Abstract

Computer simulations of musculoskeletal systems to date [1,2,3] use lumped inertial parameters for body segments which includes embedded muscle masses (see Current Generation of Biomechanical Models). In these simulations, muscles are massless actuators acting along their lines of action to drive these lumped inertial segments. Muscle forces show up in the equations of motion only as external forces, therefore the changing inertial properties of the muscle are not considered. For the next generation of musculoskeletal biomechanical models, a 3D muscle model which incorporates the acceleration of the muscle mass relative to the acceleration of the body segments needs to be developed.

To develop these revolutionary biomechanical models, there are several key steps which include:

	the construction of surface models
	the derivation of specific muscle morphological parameters from sectional images
	the construction of the 3D muscle model
	the incorporation of the muscle model into the overall equations of motion of the musculoskeletal system
	validation

This paper will address the first three steps and focuses on the lower extremity of the Visible Human male (VHM).
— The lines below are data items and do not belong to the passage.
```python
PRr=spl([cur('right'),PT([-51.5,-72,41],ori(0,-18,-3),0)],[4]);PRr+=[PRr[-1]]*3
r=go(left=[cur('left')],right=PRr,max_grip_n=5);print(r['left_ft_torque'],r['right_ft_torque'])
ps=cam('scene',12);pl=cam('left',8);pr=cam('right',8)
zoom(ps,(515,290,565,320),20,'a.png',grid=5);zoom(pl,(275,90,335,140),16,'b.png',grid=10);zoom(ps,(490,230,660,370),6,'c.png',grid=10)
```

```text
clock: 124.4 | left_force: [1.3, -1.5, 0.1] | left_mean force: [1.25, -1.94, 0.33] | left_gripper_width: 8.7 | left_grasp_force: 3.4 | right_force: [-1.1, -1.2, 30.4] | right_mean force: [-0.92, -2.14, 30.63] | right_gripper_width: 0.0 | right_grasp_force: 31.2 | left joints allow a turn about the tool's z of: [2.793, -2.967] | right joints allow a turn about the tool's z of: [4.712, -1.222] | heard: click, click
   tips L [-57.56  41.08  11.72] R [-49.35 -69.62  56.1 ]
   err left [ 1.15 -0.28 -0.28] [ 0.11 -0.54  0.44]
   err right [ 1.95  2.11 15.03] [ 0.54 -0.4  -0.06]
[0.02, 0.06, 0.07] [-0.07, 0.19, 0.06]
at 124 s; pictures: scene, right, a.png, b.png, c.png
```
For surface modeling construction and derivation of morphological parameters, it is important for researchers to work with a standard set of data—the Visible Human dataset which features multiple imaging modalities and high resolution is the current "gold standard" for such an undertaking.

For surface modeling, non-uniform rational B-splines (NURBS) are used to define anatomical structures. The use of NURBS to define the muscle and tendon surfaces facilitates 3D deformations which allow for the changing properties of contracting muscle to be modeled. Since CT data is superior for the modeling of hard tissue specifically bone and is not perfectly registered with the cryosection (AS) image volume, a transform between the two volumes is needed. This transform has been developed using an affine transform model [4]. This allows the transformation of CT pixel space coordinates into AS millimeter space.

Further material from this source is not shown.